UNITED STATES DISTRICT COURT FOR THE DISTRICT OF KANSAS
Mar 12, 2021
CASE NO. 21-3061-SAC (D. Kan. Mar. 12, 2021)

Opinion

CASE NO. 21-3061-SAC

03-12-2021

LAJUAN S.L. LOWERY, Plaintiff, v. AMERICAN FAMILY MUTUAL INSURANCE COMPANY, et. al, Defendants.


MEMORANDUM AND ORDER AND ORDER TO SHOW CAUSE

Plaintiff LaJuan S.L. Lowery, is hereby required to show good cause, in writing, to the Honorable Sam A. Crow, United States District Judge, why this action should not be dismissed due to the deficiencies in Plaintiff's Complaint that are discussed herein.

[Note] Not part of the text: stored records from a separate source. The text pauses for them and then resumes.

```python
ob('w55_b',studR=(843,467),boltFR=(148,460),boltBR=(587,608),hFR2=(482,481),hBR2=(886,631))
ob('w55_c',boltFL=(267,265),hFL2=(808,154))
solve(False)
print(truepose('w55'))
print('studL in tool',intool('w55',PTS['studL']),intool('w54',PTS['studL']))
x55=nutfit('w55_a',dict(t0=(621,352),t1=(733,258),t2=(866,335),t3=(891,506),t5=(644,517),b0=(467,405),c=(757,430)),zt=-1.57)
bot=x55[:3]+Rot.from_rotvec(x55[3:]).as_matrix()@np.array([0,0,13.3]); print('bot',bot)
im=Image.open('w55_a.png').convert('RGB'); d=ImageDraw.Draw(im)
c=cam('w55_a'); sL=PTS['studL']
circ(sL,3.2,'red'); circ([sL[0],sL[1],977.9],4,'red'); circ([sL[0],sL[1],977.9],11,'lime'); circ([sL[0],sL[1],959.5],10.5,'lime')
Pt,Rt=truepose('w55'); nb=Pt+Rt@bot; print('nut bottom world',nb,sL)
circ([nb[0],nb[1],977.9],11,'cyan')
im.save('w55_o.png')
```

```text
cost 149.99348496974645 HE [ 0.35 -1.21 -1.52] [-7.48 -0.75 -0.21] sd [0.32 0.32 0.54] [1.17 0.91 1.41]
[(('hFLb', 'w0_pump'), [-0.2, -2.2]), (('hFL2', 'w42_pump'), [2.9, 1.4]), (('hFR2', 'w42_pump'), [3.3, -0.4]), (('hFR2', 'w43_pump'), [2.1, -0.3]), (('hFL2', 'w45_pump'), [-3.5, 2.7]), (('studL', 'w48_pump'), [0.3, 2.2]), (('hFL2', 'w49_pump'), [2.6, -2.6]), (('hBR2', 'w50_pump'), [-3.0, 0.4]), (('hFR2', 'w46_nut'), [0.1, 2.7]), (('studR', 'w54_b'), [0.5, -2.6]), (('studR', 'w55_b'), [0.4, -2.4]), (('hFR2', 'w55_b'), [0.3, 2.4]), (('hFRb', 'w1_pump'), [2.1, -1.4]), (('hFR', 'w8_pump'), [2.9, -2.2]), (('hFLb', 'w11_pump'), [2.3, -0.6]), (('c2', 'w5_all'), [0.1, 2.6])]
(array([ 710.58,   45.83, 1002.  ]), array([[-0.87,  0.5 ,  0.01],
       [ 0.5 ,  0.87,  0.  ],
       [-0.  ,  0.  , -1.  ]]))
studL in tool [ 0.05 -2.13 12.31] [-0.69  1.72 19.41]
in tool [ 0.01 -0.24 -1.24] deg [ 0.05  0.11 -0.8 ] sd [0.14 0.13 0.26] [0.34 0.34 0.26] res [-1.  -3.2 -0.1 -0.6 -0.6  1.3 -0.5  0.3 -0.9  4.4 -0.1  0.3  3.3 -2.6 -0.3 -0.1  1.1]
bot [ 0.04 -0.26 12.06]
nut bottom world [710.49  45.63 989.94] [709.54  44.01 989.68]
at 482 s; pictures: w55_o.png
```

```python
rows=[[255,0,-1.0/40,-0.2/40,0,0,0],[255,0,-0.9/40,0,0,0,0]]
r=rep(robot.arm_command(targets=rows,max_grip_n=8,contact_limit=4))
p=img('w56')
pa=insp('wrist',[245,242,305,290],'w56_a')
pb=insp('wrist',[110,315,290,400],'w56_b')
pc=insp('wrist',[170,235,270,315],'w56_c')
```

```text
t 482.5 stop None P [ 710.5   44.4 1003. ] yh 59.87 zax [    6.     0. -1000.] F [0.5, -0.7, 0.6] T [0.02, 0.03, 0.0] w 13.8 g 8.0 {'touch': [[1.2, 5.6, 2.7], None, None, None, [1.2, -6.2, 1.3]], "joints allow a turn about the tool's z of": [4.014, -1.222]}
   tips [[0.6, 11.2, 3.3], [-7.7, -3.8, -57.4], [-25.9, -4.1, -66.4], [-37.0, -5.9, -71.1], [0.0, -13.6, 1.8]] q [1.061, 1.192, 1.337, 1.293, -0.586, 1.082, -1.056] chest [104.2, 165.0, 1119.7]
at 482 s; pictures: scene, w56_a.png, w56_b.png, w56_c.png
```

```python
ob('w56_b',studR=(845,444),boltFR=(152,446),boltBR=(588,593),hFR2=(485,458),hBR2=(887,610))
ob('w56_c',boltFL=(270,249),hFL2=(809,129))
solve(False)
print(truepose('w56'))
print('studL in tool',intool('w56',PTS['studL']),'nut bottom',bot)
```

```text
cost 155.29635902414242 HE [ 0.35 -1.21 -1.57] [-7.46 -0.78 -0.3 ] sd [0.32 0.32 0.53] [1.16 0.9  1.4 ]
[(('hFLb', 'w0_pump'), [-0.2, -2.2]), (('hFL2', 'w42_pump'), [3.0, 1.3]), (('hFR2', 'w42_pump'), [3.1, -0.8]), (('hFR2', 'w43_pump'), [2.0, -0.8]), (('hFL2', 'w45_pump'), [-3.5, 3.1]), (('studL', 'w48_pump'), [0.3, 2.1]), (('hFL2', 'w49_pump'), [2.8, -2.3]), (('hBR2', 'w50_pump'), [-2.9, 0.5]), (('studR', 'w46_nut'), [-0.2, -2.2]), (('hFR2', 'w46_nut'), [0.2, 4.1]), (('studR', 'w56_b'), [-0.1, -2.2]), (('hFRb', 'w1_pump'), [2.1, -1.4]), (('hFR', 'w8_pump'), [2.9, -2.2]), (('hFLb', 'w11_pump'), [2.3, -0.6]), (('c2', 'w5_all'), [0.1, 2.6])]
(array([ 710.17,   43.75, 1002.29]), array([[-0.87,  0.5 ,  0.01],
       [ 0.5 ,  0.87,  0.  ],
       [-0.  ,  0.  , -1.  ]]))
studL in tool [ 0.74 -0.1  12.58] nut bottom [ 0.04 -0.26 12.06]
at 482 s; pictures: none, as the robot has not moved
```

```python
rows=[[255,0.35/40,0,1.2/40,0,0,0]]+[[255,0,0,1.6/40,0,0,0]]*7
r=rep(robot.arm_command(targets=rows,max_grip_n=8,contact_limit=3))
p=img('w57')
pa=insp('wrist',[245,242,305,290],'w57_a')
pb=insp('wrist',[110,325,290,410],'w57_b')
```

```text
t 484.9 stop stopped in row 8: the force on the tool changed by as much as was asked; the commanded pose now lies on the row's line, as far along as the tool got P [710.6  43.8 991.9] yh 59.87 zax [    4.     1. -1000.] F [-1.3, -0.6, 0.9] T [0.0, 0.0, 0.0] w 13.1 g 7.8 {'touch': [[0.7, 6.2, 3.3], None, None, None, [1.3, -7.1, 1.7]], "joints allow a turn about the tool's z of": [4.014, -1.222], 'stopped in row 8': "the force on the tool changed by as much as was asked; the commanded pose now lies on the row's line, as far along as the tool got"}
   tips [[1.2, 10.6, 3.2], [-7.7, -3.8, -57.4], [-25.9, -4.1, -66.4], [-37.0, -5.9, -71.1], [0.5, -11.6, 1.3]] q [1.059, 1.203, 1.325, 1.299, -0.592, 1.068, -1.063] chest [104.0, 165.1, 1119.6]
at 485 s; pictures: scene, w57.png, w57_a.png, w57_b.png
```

I. Nature of the Matter before the Court

Plaintiff brings this pro se civil rights action pursuant to 42 U.S.C. § 1983. Plaintiff is detained at the Leavenworth County Jail in Leavenworth, Kansas. The Court grants Plaintiff's motion for leave to proceed in forma pauperis (Doc. 2).

Plaintiff's allegations involve incidents surrounding an automobile accident that occurred in 2017. Plaintiff alleges that he was framed and a false report was made against him in order to collect insurance proceeds. Plaintiff makes claims for personal injuries, for a fraudulent lawsuit, and under the False Claims Act. Plaintiff names as defendants: American Family Mutual Insurance Company; Angela Colavito; and Cory Stevenson. Plaintiff seeks $3.2 million from American Family Mutual Insurance Company, and $75,000 each from Colavito and Stevenson.

II. Statutory Screening of Prisoner Complaints

The Court is required to screen complaints brought by prisoners seeking relief against a governmental entity or an officer or an employee of a governmental entity. 28 U.S.C. § 1915A(a). The Court must dismiss a complaint or portion thereof if a plaintiff has raised claims that are legally frivolous or malicious, that fail to state a claim upon which relief may be granted, or that seek monetary relief from a defendant who is immune from such relief. 28 U.S.C. § 1915A(b)(1)-(2).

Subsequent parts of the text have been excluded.